Get the FREE Ultimate OpenClaw Setup Guide →

MARM-Systems

Turn AI into a persistent, memory-powered collaborator. Universal MCP Server (supports HTTP, STDIO, and WebSocket) enabling cross-platform AI memory, multi-agent coordination, and context sharing. Built with MARM protocol for structured reasoning that evolves with your work.

Installation
Run this command in your terminal to add the MCP server to Claude Code.
Run in terminal:
Command
claude mcp add --transport stdio lyellr88-marm-systems python marm-mcp-server \
  --env PYTHONUNBUFFERED="1"

How to use

MARM MCP Server provides a persistent memory layer that sits underneath AI agents, enabling long-term recall, session continuity, and structured memory across multiple tools. The server can operate over HTTP (for external clients) or via STDIO (for integration with local pipelines and agent processes). With the MARM MCP setup, you can connect various AI clients (e.g., Claude, Gemini, Qwen) through an MCP transport and leverage universal memory, notebooks, and semantic search to recall decisions, configurations, code, and rationale across sessions and tools. The Quick Start demonstrates both Docker and Python-based HTTP/STDIO usage, including commands to join the memory layer to an AI transport for cross-agent memory sharing and seamless recall across agents. The server exposes 18 MCP tools, which provide complete MCP coverage for common memory and session-management tasks, enabling unified memory across different AI clients.

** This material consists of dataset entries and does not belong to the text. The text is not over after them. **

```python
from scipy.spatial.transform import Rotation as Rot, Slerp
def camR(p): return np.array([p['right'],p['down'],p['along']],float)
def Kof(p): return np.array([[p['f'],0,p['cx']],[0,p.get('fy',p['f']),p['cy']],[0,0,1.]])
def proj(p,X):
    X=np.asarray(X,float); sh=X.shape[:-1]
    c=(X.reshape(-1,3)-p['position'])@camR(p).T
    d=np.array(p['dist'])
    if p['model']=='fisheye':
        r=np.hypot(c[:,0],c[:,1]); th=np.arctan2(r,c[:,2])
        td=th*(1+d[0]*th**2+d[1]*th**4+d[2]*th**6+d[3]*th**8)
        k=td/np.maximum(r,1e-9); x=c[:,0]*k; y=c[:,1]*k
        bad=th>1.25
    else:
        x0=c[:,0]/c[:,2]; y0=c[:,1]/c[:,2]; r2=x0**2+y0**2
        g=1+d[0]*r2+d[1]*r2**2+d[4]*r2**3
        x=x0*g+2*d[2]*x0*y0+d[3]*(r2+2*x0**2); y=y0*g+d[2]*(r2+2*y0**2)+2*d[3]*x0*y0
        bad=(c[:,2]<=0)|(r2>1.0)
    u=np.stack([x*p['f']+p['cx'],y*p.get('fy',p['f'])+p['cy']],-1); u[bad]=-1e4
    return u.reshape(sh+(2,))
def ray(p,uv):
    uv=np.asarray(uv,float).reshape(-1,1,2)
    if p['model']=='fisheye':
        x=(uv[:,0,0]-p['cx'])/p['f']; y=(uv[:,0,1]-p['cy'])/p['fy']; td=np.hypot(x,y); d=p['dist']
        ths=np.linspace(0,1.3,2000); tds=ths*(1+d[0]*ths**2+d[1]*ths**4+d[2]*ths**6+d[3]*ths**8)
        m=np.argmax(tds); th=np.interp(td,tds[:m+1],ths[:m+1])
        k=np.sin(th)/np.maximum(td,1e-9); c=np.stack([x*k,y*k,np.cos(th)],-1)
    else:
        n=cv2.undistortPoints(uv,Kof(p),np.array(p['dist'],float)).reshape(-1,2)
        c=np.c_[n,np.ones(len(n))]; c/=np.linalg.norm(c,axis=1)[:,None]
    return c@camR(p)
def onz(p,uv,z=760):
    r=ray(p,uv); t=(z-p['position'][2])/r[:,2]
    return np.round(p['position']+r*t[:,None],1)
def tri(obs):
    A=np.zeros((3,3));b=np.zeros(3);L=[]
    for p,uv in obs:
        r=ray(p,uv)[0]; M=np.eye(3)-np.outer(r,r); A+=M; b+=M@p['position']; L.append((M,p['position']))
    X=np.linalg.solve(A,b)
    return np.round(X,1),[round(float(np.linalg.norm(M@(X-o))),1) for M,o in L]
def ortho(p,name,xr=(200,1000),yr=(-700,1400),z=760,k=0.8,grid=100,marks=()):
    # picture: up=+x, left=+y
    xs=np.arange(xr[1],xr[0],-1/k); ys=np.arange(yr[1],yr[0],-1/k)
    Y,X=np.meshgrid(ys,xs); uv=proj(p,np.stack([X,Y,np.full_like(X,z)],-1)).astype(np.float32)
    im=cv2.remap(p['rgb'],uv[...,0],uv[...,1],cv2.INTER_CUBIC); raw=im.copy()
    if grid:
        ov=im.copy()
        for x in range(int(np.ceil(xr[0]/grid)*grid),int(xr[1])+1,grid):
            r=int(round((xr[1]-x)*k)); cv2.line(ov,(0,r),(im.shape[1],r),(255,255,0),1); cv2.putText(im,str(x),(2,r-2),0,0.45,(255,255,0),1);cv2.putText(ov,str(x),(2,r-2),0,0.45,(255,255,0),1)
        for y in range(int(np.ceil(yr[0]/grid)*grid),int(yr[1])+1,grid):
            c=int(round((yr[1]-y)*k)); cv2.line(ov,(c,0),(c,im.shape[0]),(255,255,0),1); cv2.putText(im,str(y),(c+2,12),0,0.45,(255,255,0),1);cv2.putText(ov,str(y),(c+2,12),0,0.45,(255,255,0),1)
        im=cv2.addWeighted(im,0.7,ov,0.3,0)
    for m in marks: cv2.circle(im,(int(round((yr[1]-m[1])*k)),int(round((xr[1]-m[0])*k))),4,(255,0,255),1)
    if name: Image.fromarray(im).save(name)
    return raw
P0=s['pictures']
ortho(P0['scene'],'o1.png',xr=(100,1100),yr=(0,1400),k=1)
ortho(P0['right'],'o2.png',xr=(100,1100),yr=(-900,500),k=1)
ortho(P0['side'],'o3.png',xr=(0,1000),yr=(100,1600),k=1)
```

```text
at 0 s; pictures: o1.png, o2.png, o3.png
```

To use it, install the server via Python (pip) or Docker, start the server, and then add an MCP transport (for example, with claude mcp add --transport http marm-memory http://localhost:8001/mcp). This establishes a memory-backed context that your agents can query and update, ensuring persistent context even across restarts. When using HTTP, you can point clients to http://localhost:8001/mcp to leverage semantic search, structured sessions, and cross-agent recall; via STDIO, you integrate memory memory directly into local AI workflows with the stdio transport and provided Python path to the server.

Overall, MARM MCP acts as a universal, persistent memory backbone for diverse AI clients, enabling cross-tool recall, unified session logs, and reusable notebooks so agents can remember, reference, and build on prior work together.

How to install

Prerequisites:

  • Python 3.10+ installed on your system
  • pip available in your PATH
  • Optional: Docker if you prefer containerized deployment

Install (HTTP/Local Python) with pip:

  1. Install the server package: pip install marm-mcp-server==2.2.6
  2. Install dependencies: pip install -r marm-mcp-server/requirements.txt
  3. Run the MCP server: python marm-mcp-server
  4. Connect an MCP transport (example with Claude): claude mcp add --transport http marm-memory http://localhost:8001/mcp

Install (STDIO) if you plan to use the stdio transport:

  1. Install the server package: pip install marm-mcp-server==2.2.6
  2. Install stdio dependencies: pip install -r marm-mcp-server/requirements_stdio.txt
  3. Run the stdio server (example; replace with your platform and script path): <platform> mcp add --transport stdio marm-memory-stdio python "your/file/path/to/marm-mcp-server/server_stdio.py"

Docker (alternative):

  1. Pull the image: docker pull lyellr88/marm-mcp-server:latest
  2. Run the container (port mapping and volume as needed): docker run -d --name marm-mcp-server -p 8001:8001 -v ~/.marm:/home/marm/.marm lyellr88/marm-mcp-server:latest
  3. Connect clients to the HTTP endpoint: claude mcp add --transport http marm-memory http://localhost:8001/mcp

Additional notes

Tips and common considerations:

  • Version: This setup references marm-mcp-server==2.2.6; ensure client integrations match compatible MCP protocol versions.
  • HTTP vs STDIO: Use HTTP for cross-process or networked clients; use STDIO for local pipelines and embedded workflows.
  • Persistence: Memory data persists across sessions and restarts. Ensure your data directory (e.g., ~/.marm) is writable and backed up as needed.
  • Docker usage: When using Docker, ensure proper volume mapping for memory data and health/readiness checks to keep the MCP server stable.
  • Environment variables: PYTHONUNBUFFERED=1 helps with real-time logs; add other vars if you have specific hosting or security requirements.
  • Health checks: Consider adding readinessProbe/health endpoints in front of the MCP server when deploying in orchestrated environments.
  • MCP Tools: The server exposes 18 MCP Tools covering memory creation, recall, classification, and cross-session organization; consult MARM-HANDBOOK for a detailed tool reference.